Pour rester le plus longtemps possible au haut niveau, le Floridien a également adopté une hygiène de vie très stricte basée sur le volume d'entraînement, la récupération et la nutrition, flirtant parfois avec des concepts ésotériques ou la spiritualité.
Dans une interview au magazine GQ en 2022, il a ainsi expliqué avoir essayé de nombreux régimes différents avant d'en choisir un, principalement végétarien, qu'il estimait mieux convenir à son groupe sanguin. Obsédé par la nutrition et respectant une hygiène de vie très rigoureuse, il avait également fait des vagues pendant la pandémie de Covid-19, en affichant sur les réseaux sociaux son scepticisme vis-à-vis de la vaccination.
Un accro aux réseaux
Star internationale, suivie par 3,3 millions de personnes sur Instagram, Kelly Slater diffuse quotidiennement des photos et des vidéos de surf et de golf et répond régulièrement à ceux qui l'interrogent dans les commentaires.
"Je passe beaucoup de temps sur les réseaux sociaux, à lire, regarder, interagir. C'est une étrange addiction. Cette possibilité d'entrer dans le monde d'autrui l'espace de quelques instants est à la fois étrange, amusante et terrifiante", a-t-il expliqué.

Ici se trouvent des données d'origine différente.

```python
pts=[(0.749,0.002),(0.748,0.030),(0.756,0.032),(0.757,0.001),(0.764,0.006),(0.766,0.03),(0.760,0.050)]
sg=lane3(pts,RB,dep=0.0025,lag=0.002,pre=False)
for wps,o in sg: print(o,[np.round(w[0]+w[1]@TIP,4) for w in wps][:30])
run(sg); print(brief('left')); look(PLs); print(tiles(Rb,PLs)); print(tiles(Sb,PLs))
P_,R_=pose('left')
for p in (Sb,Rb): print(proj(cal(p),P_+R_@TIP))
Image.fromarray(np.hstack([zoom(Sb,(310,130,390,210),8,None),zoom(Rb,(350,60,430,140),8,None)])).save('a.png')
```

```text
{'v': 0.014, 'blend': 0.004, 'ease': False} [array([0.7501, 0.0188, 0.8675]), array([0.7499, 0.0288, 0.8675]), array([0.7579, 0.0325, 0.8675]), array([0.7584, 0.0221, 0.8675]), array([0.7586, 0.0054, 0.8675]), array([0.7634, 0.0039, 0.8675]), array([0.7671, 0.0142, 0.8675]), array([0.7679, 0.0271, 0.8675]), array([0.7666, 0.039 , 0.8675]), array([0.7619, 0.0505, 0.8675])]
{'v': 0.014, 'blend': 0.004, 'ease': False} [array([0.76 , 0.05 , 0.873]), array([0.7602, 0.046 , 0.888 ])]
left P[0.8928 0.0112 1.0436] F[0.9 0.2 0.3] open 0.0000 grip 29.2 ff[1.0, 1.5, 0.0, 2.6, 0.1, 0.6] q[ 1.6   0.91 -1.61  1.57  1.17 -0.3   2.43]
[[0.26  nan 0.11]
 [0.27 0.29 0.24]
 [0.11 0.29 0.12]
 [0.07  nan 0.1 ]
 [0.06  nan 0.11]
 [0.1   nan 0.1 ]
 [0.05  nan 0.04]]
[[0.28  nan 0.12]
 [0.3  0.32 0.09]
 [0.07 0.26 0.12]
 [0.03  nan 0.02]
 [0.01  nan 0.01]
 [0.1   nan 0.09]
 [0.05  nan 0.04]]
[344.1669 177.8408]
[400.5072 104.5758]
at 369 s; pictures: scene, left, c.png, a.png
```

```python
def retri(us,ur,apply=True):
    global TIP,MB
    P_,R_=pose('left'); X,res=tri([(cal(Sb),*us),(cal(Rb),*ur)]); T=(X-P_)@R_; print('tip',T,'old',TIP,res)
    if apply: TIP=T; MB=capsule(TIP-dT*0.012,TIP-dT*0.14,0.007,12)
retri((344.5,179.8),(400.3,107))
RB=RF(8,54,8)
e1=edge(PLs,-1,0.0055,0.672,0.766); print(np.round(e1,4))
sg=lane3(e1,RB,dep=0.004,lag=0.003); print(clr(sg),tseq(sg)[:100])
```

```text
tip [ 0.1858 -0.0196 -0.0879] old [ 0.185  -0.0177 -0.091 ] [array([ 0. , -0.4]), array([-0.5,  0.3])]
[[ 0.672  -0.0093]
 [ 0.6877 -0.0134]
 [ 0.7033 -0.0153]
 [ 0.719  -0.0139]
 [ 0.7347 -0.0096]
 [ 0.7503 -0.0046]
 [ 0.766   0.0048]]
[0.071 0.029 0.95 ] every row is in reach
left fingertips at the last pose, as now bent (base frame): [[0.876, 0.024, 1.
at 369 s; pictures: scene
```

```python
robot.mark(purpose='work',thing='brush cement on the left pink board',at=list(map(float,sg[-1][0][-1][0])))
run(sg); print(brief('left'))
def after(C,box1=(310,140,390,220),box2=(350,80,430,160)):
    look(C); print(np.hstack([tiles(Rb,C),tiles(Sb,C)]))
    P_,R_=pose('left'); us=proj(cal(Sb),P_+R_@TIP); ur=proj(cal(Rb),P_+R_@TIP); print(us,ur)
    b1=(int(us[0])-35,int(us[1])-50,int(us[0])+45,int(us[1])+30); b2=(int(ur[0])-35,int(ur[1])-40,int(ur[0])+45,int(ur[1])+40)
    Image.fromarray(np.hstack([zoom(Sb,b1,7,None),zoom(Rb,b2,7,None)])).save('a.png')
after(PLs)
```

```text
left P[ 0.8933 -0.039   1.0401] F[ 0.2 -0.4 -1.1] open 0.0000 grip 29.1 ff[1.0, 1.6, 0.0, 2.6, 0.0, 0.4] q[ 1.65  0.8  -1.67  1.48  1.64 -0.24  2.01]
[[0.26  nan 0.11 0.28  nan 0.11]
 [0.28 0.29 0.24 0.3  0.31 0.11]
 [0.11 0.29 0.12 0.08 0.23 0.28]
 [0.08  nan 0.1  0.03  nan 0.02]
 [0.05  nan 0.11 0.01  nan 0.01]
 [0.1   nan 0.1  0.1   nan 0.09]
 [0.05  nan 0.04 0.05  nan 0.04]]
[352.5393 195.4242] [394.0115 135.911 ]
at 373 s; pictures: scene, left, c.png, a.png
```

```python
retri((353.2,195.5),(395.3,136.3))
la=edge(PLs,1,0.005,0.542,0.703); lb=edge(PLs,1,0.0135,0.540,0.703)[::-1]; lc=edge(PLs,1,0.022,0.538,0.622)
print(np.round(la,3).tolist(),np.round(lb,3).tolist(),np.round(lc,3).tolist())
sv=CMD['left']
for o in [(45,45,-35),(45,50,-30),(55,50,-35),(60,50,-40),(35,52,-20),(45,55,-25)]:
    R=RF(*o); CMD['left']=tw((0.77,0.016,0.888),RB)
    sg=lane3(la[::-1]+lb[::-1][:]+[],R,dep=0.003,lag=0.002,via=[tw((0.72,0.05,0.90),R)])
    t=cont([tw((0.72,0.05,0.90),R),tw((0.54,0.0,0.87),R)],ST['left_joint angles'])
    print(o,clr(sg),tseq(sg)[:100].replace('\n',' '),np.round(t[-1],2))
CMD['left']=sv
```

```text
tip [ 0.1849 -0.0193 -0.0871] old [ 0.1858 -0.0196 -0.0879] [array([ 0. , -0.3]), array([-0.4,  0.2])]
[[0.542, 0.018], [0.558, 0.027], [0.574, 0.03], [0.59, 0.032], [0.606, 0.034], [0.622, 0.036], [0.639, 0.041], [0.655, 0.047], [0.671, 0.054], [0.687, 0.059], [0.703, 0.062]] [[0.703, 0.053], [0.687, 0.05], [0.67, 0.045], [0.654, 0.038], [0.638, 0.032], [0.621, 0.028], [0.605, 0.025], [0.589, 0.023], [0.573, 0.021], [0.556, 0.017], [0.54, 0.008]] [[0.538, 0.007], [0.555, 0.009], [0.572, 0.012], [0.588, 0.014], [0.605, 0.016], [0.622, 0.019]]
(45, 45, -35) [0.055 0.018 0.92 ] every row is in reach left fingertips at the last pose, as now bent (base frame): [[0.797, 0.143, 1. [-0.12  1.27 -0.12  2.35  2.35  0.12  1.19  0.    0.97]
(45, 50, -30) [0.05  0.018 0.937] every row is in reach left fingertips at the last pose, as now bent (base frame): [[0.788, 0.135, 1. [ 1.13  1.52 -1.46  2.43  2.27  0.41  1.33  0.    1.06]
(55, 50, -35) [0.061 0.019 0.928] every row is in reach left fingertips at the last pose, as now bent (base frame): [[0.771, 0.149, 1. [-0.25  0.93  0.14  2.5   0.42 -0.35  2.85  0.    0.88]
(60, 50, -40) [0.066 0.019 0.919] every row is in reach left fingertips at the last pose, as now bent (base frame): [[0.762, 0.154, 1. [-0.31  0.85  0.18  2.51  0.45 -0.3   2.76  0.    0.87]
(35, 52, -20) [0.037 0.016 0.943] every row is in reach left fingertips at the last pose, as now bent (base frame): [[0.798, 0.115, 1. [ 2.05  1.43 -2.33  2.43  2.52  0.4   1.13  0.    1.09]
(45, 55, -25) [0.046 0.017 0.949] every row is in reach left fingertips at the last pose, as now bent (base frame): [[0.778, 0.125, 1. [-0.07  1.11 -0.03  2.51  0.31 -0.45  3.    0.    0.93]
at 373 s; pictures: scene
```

Le 20 mars dernier, il a récolté, grâce à son activité 2.0, les félicitations de centaines de milliers de fans, après avoir annoncé la grossesse de sa compagne Kalani Miller, dans une vidéo en noir et blanc diffusée sur Instagram. L'extraterrestre du surf prend bientôt sa retraite : à 52 ans il s'apprête désormais à consacrer sa vie à son deuxième enfant : le premier issu de son union avec l'Américaine Kalani Miller, qu'il a rencontrée lors d'une convention... sur le surf.